9. A method for preparing the dual anti-counterfeiting ink according to claim 8, characterized in that, Includes the following steps: The doped organic room temperature phosphorescent material with both high brightness and ultra-long lifespan is ground to a particle size of 10~20 μm and then thoroughly mixed with an equal mass of polyvinyl alcohol aqueous solution to obtain the dual anti-counterfeiting ink. The polyvinyl alcohol aqueous solution has a solid content of 15-18% and a viscosity of 3.0-5.0 Pa. s.

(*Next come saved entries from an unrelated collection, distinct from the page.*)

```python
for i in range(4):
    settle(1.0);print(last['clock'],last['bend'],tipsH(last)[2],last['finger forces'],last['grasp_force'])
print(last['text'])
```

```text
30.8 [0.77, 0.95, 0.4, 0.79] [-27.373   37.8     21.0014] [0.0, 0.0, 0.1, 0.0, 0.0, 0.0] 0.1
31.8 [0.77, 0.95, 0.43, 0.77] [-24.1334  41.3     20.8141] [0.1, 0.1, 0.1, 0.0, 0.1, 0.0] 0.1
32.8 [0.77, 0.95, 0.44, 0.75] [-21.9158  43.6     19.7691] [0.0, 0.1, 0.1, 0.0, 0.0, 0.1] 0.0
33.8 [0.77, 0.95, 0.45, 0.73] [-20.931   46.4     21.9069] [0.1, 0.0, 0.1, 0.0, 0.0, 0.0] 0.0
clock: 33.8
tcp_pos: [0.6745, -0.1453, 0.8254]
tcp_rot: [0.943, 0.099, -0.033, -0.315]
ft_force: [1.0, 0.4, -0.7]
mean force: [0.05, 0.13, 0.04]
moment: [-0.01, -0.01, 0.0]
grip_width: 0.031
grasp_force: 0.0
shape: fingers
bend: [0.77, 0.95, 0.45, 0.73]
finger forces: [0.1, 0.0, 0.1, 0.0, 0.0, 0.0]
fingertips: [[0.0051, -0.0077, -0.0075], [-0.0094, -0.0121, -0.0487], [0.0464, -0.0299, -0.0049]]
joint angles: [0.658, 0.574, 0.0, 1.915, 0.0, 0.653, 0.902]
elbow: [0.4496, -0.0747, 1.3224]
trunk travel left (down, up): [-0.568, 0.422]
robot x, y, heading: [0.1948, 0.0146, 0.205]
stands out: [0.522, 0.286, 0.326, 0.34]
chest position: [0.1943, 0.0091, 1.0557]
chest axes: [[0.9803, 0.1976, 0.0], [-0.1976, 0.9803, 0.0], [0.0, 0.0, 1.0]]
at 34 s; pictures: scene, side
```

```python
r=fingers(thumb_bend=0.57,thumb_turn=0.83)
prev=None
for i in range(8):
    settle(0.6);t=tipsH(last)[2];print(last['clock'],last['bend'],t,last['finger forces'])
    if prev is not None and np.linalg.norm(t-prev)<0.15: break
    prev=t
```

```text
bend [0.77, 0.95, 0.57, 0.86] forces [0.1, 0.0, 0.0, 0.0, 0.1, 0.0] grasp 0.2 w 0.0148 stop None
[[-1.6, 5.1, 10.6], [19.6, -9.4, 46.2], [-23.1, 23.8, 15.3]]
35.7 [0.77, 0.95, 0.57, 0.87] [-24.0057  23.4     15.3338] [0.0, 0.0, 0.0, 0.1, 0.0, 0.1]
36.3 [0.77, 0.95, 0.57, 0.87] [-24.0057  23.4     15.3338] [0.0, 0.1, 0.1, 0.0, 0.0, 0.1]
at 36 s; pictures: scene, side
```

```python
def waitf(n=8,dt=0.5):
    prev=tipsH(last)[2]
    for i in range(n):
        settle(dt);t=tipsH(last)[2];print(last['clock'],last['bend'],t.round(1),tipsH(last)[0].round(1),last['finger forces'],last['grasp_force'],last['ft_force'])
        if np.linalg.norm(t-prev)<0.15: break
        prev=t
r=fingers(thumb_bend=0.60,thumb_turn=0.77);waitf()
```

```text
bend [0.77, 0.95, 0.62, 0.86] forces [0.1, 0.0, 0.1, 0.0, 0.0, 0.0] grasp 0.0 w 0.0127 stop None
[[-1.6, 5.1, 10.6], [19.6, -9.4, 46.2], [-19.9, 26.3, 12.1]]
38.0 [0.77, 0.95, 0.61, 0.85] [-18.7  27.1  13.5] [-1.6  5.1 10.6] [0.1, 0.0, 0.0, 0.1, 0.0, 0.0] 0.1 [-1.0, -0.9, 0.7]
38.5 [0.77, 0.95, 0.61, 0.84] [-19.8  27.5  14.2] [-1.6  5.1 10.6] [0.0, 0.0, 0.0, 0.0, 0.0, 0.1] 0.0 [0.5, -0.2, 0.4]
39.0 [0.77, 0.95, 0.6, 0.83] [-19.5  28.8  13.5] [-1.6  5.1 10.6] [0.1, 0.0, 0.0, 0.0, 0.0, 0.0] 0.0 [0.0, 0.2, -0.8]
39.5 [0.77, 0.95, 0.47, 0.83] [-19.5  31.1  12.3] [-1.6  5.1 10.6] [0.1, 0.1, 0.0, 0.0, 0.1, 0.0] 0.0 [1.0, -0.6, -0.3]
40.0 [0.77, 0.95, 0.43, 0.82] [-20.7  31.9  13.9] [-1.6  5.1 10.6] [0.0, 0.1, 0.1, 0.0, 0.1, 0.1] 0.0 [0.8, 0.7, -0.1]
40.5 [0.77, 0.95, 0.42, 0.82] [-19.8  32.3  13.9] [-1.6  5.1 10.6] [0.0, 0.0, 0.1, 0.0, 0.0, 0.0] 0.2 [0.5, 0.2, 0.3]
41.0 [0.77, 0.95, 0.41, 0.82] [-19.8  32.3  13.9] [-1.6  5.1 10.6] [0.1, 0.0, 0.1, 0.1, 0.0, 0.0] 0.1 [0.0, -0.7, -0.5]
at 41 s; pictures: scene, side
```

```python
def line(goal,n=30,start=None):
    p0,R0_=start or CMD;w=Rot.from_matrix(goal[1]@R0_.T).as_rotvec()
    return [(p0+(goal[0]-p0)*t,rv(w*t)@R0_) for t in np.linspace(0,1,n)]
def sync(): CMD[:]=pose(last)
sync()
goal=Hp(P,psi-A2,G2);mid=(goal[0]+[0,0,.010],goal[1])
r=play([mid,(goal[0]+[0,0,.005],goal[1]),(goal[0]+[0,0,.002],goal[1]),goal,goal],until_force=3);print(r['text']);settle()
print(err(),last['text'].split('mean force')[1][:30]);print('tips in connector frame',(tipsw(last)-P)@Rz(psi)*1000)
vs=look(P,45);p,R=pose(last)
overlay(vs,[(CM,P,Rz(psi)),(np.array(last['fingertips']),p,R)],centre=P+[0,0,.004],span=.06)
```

10. A method for detecting dual anti-counterfeiting features using visible fluorescence / phosphorescence under an ambient light intensity of 50 lux, characterized in that... Includes the following steps: Under normal indoor lighting conditions with an ambient illuminance of 50 lux, the anti-counterfeiting icon formed by the dual anti-counterfeiting ink described in claim 8 will emit bright fluorescence when directly irradiated with a 365 nm ultraviolet lamp. After the ultraviolet lamp is turned off, without the need for light shielding, a significant afterglow can be observed in the anti-counterfeiting icon with the naked eye.